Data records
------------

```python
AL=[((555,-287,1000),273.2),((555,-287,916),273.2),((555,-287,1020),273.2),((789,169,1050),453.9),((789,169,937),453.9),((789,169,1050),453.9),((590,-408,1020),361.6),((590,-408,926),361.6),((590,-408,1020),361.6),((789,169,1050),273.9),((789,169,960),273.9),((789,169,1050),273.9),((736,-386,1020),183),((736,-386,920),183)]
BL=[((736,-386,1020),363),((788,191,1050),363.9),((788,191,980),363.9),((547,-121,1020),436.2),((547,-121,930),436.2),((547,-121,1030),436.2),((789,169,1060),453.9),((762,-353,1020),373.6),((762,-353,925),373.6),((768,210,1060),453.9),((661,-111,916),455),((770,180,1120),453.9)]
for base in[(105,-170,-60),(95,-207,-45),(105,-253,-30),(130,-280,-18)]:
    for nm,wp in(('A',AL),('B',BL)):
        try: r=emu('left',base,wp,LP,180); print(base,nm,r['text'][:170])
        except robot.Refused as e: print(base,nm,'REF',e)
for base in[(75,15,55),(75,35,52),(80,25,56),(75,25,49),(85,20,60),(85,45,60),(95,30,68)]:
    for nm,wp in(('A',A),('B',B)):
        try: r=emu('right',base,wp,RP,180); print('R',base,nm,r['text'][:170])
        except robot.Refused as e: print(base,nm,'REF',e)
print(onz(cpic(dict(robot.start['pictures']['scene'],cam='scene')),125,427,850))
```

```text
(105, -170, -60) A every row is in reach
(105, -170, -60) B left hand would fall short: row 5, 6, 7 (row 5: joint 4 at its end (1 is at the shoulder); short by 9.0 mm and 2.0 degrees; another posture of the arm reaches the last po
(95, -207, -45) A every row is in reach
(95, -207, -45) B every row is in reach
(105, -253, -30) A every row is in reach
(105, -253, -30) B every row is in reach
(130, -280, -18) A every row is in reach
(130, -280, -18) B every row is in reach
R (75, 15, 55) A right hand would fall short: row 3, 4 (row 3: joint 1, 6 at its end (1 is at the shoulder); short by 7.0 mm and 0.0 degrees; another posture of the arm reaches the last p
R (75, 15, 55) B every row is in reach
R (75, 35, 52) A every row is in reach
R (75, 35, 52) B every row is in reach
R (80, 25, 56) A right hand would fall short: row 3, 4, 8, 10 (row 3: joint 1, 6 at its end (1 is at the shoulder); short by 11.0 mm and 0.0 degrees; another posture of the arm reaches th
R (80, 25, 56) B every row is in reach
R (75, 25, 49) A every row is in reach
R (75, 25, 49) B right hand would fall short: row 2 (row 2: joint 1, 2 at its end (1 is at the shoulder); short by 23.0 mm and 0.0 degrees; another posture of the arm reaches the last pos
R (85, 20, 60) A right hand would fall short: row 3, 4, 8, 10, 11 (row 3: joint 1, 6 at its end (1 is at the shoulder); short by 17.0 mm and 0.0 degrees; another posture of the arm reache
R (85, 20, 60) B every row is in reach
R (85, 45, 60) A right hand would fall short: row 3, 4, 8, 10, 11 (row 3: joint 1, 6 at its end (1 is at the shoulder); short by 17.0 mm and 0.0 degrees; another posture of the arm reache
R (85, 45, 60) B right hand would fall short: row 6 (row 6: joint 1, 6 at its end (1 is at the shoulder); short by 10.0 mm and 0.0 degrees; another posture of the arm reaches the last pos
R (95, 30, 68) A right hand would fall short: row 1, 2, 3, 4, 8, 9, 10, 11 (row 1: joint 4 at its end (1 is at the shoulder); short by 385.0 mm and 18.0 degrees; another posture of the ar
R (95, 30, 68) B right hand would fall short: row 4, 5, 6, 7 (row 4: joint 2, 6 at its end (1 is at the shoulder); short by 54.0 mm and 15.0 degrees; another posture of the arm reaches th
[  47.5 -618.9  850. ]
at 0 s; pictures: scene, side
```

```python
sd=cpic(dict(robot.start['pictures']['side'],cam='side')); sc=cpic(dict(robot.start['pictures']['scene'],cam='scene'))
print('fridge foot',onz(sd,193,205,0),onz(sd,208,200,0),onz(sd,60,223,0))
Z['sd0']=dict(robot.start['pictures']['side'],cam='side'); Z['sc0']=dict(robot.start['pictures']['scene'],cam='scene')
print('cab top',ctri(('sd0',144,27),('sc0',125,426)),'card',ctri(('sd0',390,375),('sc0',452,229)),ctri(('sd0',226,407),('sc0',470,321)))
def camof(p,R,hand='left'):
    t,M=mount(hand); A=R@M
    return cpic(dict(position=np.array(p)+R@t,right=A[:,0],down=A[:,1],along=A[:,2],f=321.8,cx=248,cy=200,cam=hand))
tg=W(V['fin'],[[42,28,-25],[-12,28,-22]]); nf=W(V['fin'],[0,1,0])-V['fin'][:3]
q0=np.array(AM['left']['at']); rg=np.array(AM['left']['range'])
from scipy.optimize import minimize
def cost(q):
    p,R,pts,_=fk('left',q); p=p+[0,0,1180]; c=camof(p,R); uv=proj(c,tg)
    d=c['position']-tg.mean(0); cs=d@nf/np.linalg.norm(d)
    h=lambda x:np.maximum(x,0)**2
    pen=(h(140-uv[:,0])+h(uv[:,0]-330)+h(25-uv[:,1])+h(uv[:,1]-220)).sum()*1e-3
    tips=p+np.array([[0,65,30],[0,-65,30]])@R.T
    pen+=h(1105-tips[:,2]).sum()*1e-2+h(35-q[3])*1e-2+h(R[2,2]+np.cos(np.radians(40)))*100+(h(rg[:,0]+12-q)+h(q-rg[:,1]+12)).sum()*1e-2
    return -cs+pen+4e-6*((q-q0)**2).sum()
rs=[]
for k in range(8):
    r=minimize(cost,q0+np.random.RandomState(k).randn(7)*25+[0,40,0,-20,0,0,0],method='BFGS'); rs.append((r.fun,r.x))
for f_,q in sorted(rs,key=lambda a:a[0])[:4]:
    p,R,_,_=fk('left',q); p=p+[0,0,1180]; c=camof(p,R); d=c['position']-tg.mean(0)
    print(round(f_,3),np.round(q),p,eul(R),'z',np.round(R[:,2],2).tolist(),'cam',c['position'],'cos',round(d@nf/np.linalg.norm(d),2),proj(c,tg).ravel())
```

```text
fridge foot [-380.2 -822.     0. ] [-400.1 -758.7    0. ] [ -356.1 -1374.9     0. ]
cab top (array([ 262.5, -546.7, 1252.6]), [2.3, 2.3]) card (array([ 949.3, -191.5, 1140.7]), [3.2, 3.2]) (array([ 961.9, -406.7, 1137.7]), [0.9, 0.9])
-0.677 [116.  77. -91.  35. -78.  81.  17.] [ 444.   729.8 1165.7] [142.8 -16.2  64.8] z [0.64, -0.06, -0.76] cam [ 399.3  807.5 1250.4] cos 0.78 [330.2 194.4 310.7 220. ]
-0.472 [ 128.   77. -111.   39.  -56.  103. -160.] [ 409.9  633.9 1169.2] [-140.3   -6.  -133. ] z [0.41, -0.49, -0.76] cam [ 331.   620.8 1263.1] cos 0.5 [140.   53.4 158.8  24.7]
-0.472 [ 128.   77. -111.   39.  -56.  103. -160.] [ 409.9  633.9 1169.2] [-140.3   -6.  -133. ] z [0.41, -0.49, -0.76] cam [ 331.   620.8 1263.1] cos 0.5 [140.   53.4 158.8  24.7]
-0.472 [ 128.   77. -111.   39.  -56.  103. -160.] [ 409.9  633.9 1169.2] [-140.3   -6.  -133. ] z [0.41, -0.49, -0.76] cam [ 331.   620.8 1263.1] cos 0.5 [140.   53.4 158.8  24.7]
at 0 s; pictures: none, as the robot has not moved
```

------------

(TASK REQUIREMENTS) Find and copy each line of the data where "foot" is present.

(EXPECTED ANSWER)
print('fridge foot',onz(sd,193,205,0),onz(sd,208,200,0),onz(sd,60,223,0))
fridge foot [-380.2 -822.     0. ] [-400.1 -758.7    0. ] [ -356.1 -1374.9     0. ]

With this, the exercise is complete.